Zinde olmak, sağlıklı olmak, yeni bir güne gülerek başlamak için deliksiz uyku uyumak büyük önem taşıyor. Ama uykunun vücudun dinlenmesinin dışında inanılmayacak kadar çok fonksiyonu bulunuyor. Vücut ısısı uykuda düşüyor, kalp hızı ve solunum sayısında azalma olurken büyüme hormonu salınımı artıyor.
Uykunun yeme, içme, dinlenme gibi insan vücudu için vazgeçilmez bir gereksinimi olduğunu belirten Nöroloji Uzmanı Prof. Dr. Önder Us, uykunun insan vücudunun restorasyonu için gerekli olduğunu vurguluyor. Uykunun circadian bir ritm izlediğini belirten Prof. Dr. Us, "Bu circadian ritm hipotalamustaki suprakiazmatik çekirdek tarafından kontrol edilir. Bu bölgeyi tutan hastalıklar, uyku-uyanıklık döngüsünde bozukluğa yol açar" diye konuşuyor.
Uyku süresinin yaş ile ilgili olduğunu söyleyen Prof.
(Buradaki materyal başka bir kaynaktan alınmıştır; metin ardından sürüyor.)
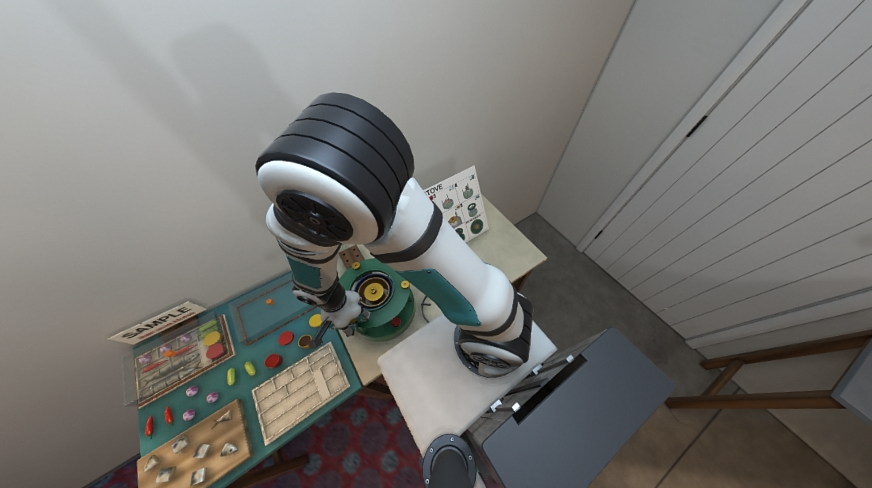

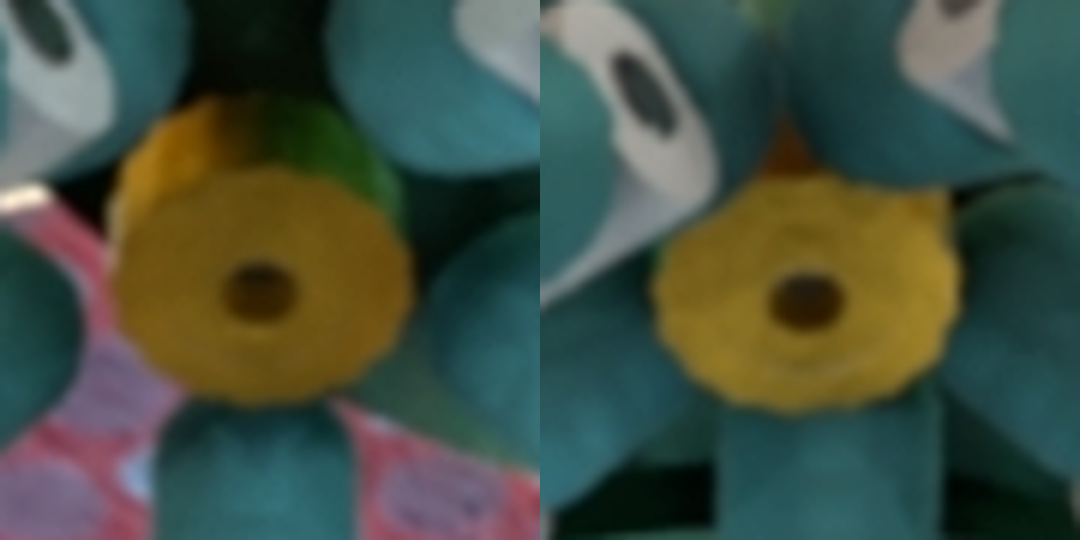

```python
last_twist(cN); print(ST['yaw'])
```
Dr. Önder Us, şu bilgiyi veriyor; "Yenidoğan döneminde bu süre 16-20 saat, okul öncesi dönemde 10-12, 10 yaş civarında 9-10, ergenlik döneminde 7-8, erişkin dönemde 6-7 saattir.
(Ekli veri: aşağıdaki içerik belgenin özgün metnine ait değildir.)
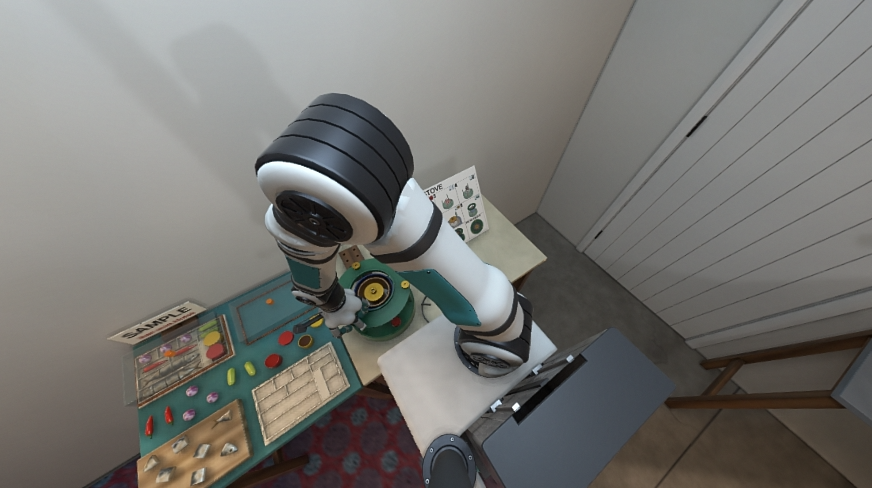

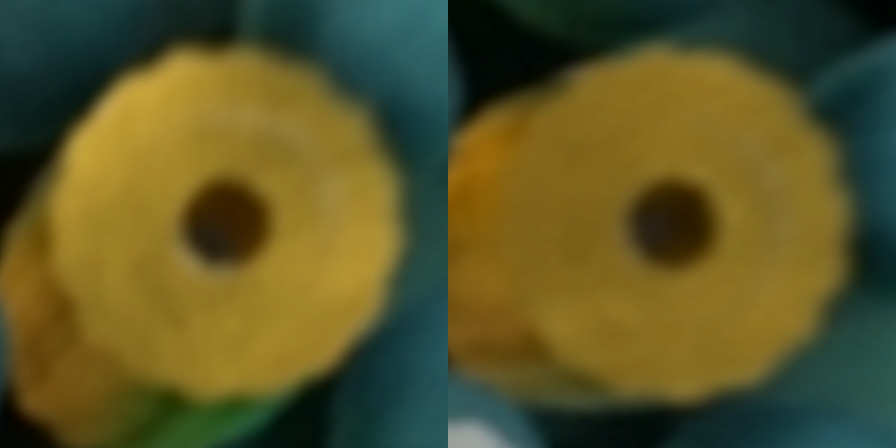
Bebekler, gece uykusundan başka, günde en az iki kez uyurlar. 1,5-2 yaş civarında sabah uykusu, 5 yaş civarında öğleden sonra uykusu kalkar.
Normalde uyku, REM (hızlı göz hareketlerinin olduğu dönem) ve non-REM (N-REM, hızlı göz hareketlerinin olmadığı dönem) dönemlerinden oluşur. N-REM dönemi de dört devreye ayrılır. Her uyku siklusu N-REM ile başlar, REM ile sonlanır. Her uyku siklusu 70-100 dakika kadardır.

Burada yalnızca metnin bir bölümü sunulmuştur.